El impacto contemporáneo del relato detectivesco, tanto en la literatura como en el cine y la TV., da cuenta del imaginario racionalista del positivismo del ‘hecho’ que deriva en el interés filosófico por el ‘signo’. Pero también, dentro de lo que Foucault denominaría la episteme del lenguaje, el carácter discursivo que asumiría la filosofía luego del giro lingüístico saussuriano. Los trabajos de Freud sobre el ‘cuerpo que habla’ y los de Nietzsche, y su sospecha acerca de la noción de verdad y, en general, de la valoración humana de lo real, las cuales requieren pensarse en sentido extramoral, deben reconocerse necesariamente como las bases de este giro epistemológico en la comprensión del lenguaje. La obra de Saussure, las reflexiones sobre la escritura de Kafka, Joyce y Virginia Woolf, la lectura lacaniana de Freud, y posteriormente el auge estructuralista y el posestructuralista, la narratología, la antropología estructural, la teoría de los sistemas y la de la comunicación. El siglo XX es el del lenguaje y la comunicación, de la cibernética y la informática. Para mediados de siglo todo se vuelve lenguaje, a todo se le aplica esa fórmula: el lenguaje del cuerpo, el lenguaje del cine, el del teatro, el de la danza, el de la ciencia... Y tras el lenguaje, por supuesto, la detección y análisis de códigos y estructuras que confluirán casi que por condición natural en la noción general de ‘signo’. Así, entre la perspectiva lingüística de la comunicación y el pragmatismo positivista tecnoindustrial, se erigió poderosamente el concepto de ‘signo’ para determinar las formas de la imaginación y el pensamiento. En la idea de ‘signo’ confluyen, durante prácticamente todo el siglo XX, el análisis del lenguaje y el de los hechos, y también el del lenguaje como hecho y el de los hechos como lenguaje. La pregunta inicial sería entonces, ¿dónde quedan las imágenes; cómo valorarlas bajo las características de lo fáctico o de lo lingüístico comunicacional?
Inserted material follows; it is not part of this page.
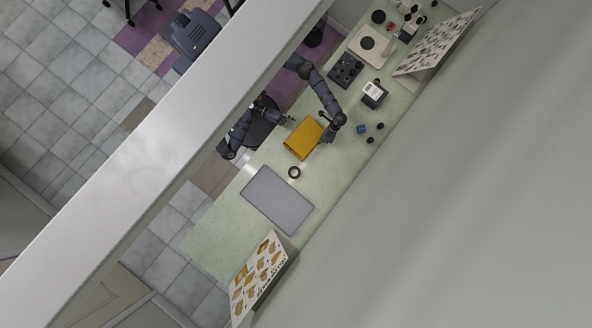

La imagen efectivamente no es un ‘hecho’, pero tampoco es una palabra. Una imagen evidentemente no puede descomponerse en ‘elementos’ mínimos que determinen su composición de sentido o significado. Las partes de una imagen son fragmentos de su realidad, en términos de contigüidad, pero no elementos de su constitución significativa, como ocurriría entre una palabra y sus fonemas o grafemas. Incluso la imagen, como el ‘hecho’, es una condensación del tiempo de la percepción, es una despensa de momentos, una referencia a lo que fue (aquello a lo que se refiere, una entidad representada o un símbolo religante) y una postergación de lo que siempre está por venir (su capacidad de producir sentido de realidad, tanto colectiva como individual). Por supuesto que la imagen comunica, pero su valor no reside solo en dicha capacidad; de hecho, su potencia no está en aquello que difunde, sino en lo que almacena. La imagen parlante y móvil, producida por el desarrollo técnico, más allá de restar trascendencia simbólica a su valor aurático, consiguió hacerse partícipe del propio proceso de percepción del sujeto que, poco a poco, fue mutando su condición de espectador hacia un nuevo estadio de estimulación cerebral incidente en la propia conciencia. Hoy por hoy, pensar la imagen es pensar la percepción misma y con ella, el deseo, lo cual ha sido perfectamente detectado por el sistema económico capitalista para insertarse en la producción de actos falsamente volitivos, de orden inconsciente, a través de programaciones algorítmicas. El impacto contemporáneo de la visualidad como régimen de verdad ha logrado discretizar el modelo lingüístico de codificación que ordenó discursivamente el imaginario sociocultural de los siglos XIX y XX. De aquí que se nos haga imperioso repensar las condiciones de producción simbólica desde los dos universos tutelares de la construcción contemporánea de mundo: el signo y la imagen.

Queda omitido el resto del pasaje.